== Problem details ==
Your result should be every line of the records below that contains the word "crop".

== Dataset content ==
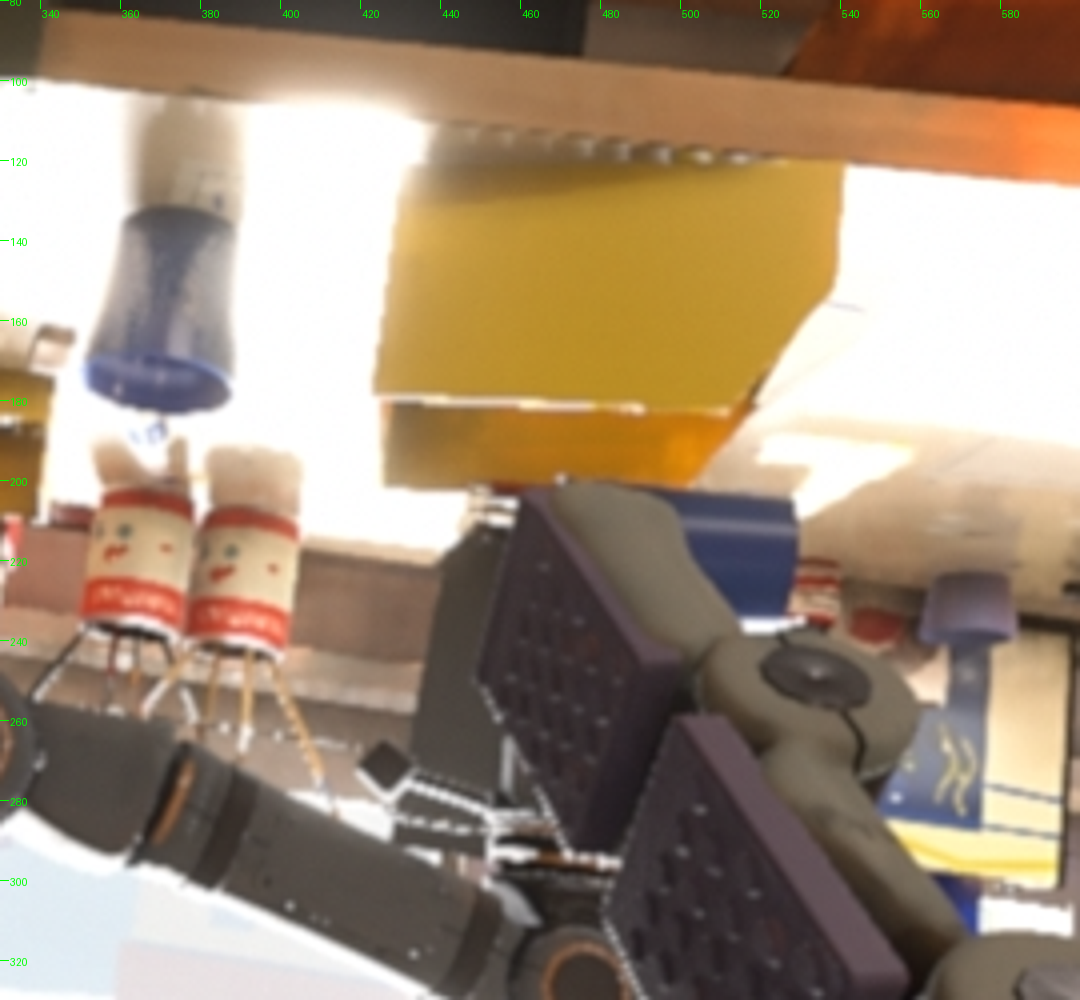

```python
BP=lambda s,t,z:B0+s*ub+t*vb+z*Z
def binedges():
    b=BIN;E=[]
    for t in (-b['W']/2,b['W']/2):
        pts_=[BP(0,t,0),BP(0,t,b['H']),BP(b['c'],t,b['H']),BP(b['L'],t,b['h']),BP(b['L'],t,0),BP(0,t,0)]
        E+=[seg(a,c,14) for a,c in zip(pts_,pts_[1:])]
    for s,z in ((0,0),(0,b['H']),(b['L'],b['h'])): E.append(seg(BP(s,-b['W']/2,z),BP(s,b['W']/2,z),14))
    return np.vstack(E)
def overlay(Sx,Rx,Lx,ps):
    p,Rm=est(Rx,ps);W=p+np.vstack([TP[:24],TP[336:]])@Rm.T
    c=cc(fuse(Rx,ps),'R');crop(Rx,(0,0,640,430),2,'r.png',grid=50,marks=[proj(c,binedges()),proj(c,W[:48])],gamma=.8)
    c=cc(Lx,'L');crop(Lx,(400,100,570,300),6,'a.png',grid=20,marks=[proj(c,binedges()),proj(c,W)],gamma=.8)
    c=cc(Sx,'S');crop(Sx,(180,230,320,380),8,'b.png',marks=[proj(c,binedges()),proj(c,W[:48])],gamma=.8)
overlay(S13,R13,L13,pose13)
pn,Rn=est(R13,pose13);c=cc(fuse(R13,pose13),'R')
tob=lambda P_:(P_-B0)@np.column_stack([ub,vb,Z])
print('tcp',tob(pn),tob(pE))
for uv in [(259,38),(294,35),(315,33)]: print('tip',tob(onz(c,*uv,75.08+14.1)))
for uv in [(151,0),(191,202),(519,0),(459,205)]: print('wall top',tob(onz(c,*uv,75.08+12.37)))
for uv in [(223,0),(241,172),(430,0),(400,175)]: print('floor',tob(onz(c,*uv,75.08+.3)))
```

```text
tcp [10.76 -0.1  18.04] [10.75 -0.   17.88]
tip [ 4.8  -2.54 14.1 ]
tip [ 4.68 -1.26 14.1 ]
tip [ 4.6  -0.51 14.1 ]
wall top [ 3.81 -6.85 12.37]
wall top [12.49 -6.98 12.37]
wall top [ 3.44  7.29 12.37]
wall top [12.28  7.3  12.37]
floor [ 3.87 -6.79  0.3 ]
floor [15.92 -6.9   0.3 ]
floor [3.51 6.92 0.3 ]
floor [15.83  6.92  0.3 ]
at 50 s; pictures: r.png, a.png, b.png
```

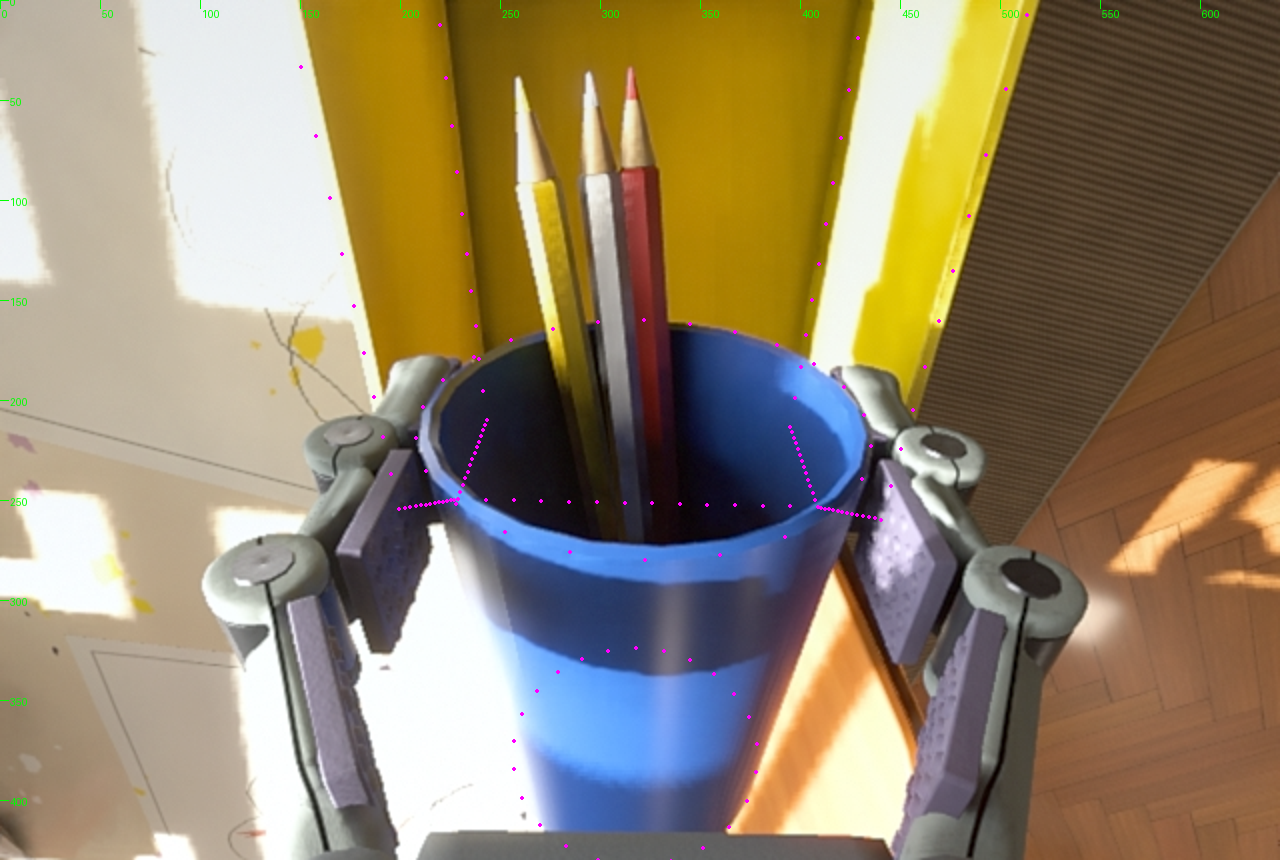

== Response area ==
    c=cc(fuse(Rx,ps),'R');crop(Rx,(0,0,640,430),2,'r.png',grid=50,marks=[proj(c,binedges()),proj(c,W[:48])],gamma=.8)
    c=cc(Lx,'L');crop(Lx,(400,100,570,300),6,'a.png',grid=20,marks=[proj(c,binedges()),proj(c,W)],gamma=.8)
    c=cc(Sx,'S');crop(Sx,(180,230,320,380),8,'b.png',marks=[proj(c,binedges()),proj(c,W[:48])],gamma=.8)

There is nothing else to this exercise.